バイデンは「第三期オバマ政権」を目指すのか?

次にバイデンの政策を取り上げよう。バイデンは上院議員や副大統領として、豊富な経験を有している。2期8年間にわたって副大統領を務めたバイデンが大統領に選ばれれば、オバマ第三期政権的な政策の展開が予想される。

まず民主党の候補者たちの間での最大の課題は、医療保険である。

バイデンは、オバマ政権時代に成立した医療保険制度、いわゆる「オバマケア」を引き継ぎ、この制度から落ちこぼれている人々を救済する新たな制度の創設を訴えている。所属企業の提供する医療保険を受けている労働者などは、既存の制度の保護をそのまま受けられる内容となる。

貿易政策では、恐らくオバマ時代の自由貿易政策と比べ、保護貿易寄りになるのではと思われる。自由貿易の結果として、中西部にあった多くの工場が中国など外国に移転した。その結果がブルーカラー層の失業であった。

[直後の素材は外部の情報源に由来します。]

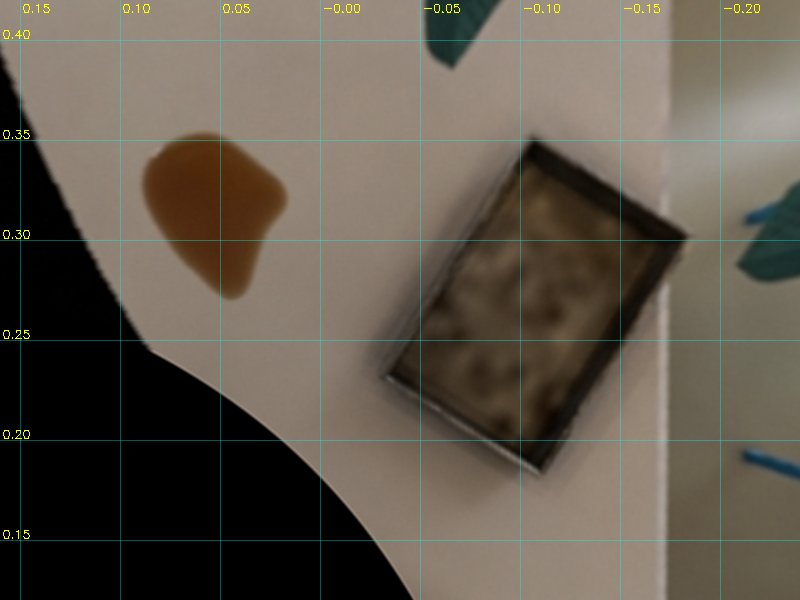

この人々こそ、伝統的な民主党の支持基盤であった。この層の民主党への反乱が、2016年のトランプ当選を準備した。この層の支持を取り戻すためには、オバマ期のような自由貿易への復帰というわけにはいかない。

▲オバマ大統領の2009年演説 イメージ:Wikimedia Commons

環境やエネルギー問題はどうか。地球温暖化の問題では、トランプが離脱したパリ協定に戻るとしている。この面ではオバマ的である。しかし、実はエネルギー政策ではオバマ期の政策から離脱しようとしている。

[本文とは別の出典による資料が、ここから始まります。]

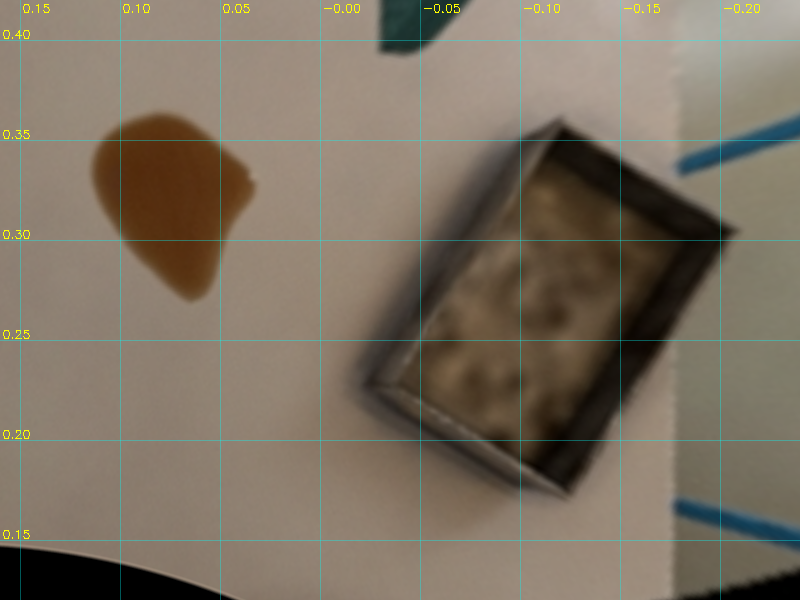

バイデンは、シェール・ガスと石油の生産について、国有地での新たな掘削の停止を打ち出している。すでに見たように、シェール・エネルギーの採掘には、環境的には問題視されているフラッキングという技術が使われている。バイデンがそれを制限する方向で動くのであれば、中途半端ではあるがオバマ路線からの離脱を意味することになる。